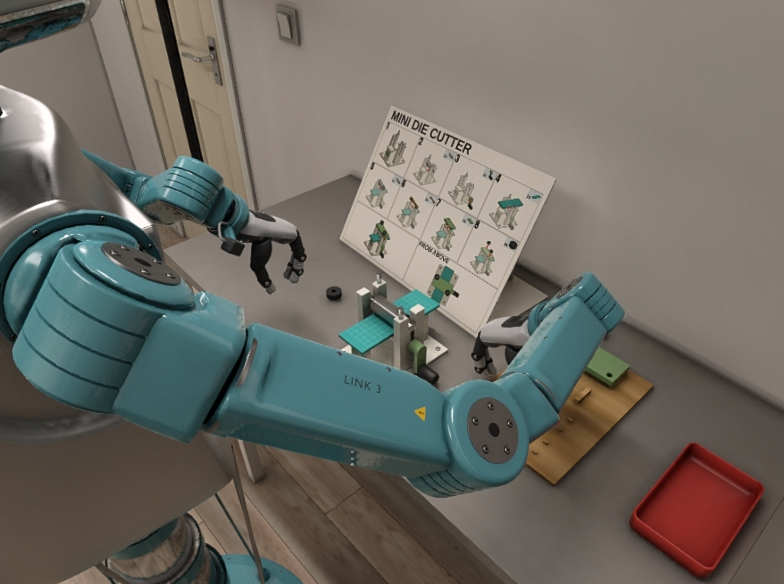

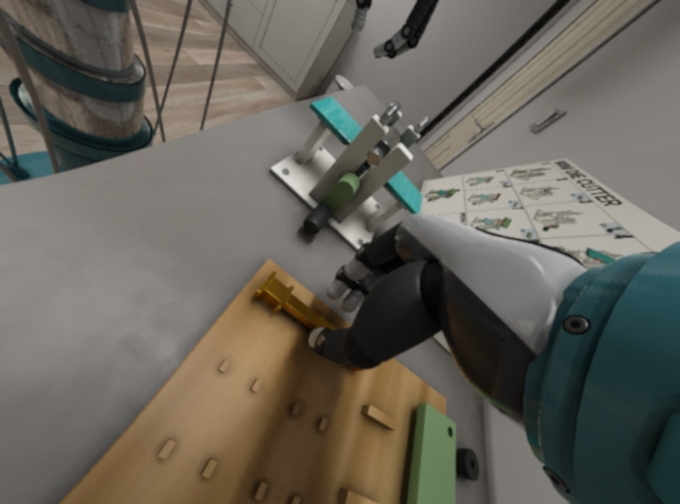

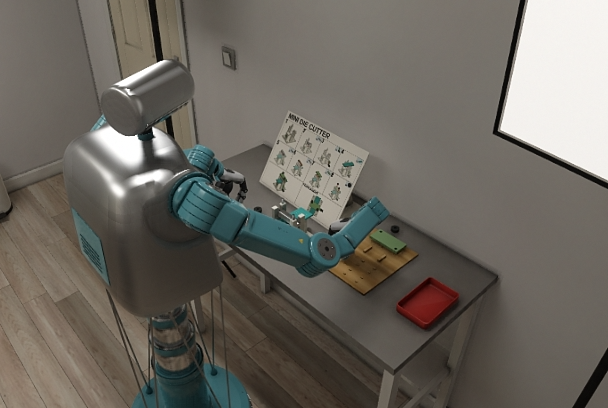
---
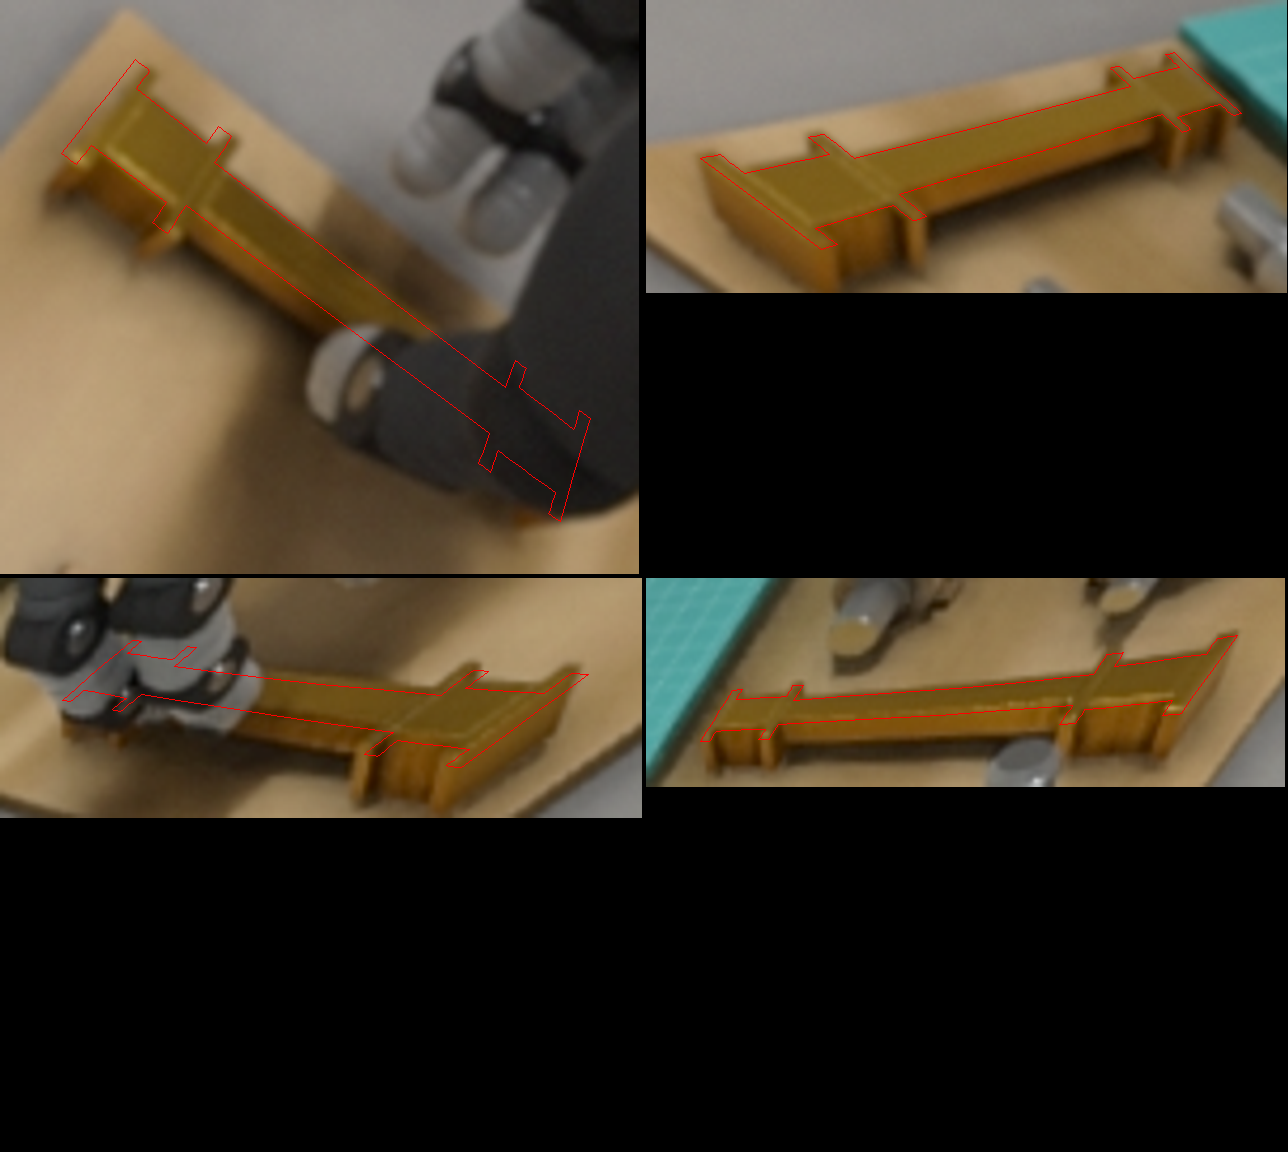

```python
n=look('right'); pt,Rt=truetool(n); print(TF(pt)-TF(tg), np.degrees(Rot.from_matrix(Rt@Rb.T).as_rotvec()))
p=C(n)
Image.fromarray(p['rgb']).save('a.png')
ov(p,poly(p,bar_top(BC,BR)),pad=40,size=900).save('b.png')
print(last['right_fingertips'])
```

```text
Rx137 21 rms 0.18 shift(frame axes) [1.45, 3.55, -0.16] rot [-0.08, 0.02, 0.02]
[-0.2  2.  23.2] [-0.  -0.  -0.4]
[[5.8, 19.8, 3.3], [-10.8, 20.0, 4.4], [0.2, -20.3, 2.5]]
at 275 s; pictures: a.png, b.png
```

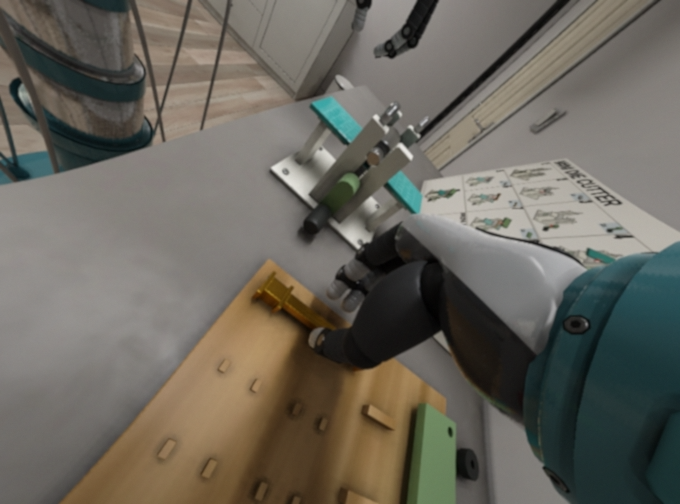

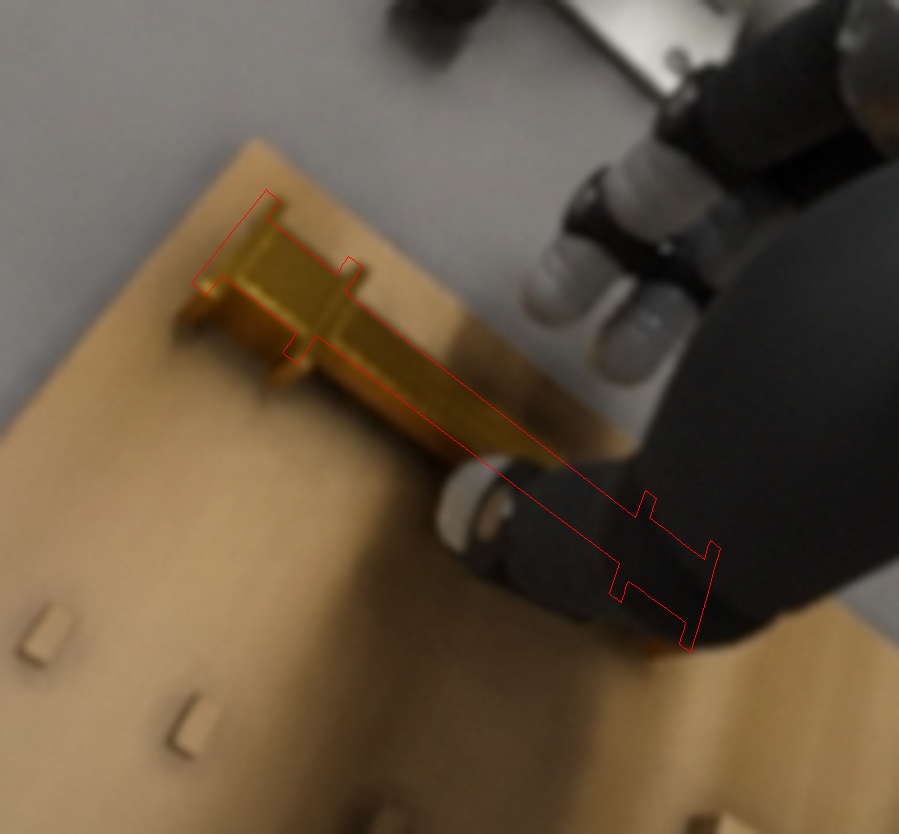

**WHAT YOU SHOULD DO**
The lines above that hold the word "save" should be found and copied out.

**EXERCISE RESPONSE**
Image.fromarray(p['rgb']).save('a.png')
ov(p,poly(p,bar_top(BC,BR)),pad=40,size=900).save('b.png')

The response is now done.